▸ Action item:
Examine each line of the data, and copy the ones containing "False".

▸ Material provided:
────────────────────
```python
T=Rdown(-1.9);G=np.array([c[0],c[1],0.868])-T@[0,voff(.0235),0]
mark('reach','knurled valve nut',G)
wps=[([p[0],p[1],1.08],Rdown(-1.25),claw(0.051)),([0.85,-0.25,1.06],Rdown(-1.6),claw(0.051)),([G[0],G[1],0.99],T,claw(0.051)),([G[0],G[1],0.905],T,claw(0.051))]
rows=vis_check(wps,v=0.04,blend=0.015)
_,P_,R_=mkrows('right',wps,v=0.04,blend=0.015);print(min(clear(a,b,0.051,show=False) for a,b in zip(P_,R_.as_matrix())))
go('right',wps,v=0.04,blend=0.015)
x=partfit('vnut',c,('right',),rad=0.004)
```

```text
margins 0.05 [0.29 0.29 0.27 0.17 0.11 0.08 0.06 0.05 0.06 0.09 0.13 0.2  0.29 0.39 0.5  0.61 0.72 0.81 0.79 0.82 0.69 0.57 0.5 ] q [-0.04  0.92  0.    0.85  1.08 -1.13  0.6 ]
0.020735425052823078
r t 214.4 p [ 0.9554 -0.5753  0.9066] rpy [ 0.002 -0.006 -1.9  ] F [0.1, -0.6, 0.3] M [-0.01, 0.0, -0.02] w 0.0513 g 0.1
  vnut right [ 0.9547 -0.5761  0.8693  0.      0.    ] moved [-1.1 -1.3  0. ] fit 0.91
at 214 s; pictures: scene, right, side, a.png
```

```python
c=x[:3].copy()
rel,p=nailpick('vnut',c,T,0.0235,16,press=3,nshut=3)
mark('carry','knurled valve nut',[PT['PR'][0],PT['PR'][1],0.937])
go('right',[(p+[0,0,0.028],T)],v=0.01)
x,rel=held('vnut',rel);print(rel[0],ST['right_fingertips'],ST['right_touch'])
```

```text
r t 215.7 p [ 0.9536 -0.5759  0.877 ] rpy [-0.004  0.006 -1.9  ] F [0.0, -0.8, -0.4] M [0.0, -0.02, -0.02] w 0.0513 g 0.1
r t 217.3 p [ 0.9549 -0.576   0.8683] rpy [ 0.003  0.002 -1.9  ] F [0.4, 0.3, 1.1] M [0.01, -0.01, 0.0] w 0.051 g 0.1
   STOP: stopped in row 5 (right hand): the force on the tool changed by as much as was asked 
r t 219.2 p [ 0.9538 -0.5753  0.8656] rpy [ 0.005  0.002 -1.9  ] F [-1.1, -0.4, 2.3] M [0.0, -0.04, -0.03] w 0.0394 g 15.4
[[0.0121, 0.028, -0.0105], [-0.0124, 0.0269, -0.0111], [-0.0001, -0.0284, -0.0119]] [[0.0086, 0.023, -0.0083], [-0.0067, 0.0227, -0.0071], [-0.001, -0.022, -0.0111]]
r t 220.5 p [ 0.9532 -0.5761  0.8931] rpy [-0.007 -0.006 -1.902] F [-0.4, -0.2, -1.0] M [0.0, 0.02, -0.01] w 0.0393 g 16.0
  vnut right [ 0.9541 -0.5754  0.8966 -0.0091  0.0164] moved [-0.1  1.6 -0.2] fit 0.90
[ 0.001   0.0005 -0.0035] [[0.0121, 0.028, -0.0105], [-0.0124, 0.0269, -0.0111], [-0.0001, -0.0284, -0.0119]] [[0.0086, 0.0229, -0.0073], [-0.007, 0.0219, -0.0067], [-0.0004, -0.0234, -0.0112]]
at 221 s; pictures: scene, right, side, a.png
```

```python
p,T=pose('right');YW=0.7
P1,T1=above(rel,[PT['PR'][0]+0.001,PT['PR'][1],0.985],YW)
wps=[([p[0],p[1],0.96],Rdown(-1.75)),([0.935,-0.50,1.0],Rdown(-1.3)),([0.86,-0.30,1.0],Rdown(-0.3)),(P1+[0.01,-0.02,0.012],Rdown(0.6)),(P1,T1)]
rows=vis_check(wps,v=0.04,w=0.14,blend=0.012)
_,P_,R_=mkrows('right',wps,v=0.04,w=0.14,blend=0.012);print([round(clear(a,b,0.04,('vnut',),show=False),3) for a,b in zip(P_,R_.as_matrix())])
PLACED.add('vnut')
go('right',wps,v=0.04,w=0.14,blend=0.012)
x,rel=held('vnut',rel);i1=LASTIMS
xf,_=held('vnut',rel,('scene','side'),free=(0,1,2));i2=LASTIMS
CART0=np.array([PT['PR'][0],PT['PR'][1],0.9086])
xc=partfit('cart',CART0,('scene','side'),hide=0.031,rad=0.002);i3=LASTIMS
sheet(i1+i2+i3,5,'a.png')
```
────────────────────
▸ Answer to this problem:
_,P_,R_=mkrows('right',wps,v=0.04,blend=0.015);print(min(clear(a,b,0.051,show=False) for a,b in zip(P_,R_.as_matrix())))
_,P_,R_=mkrows('right',wps,v=0.04,w=0.14,blend=0.012);print([round(clear(a,b,0.04,('vnut',),show=False),3) for a,b in zip(P_,R_.as_matrix())])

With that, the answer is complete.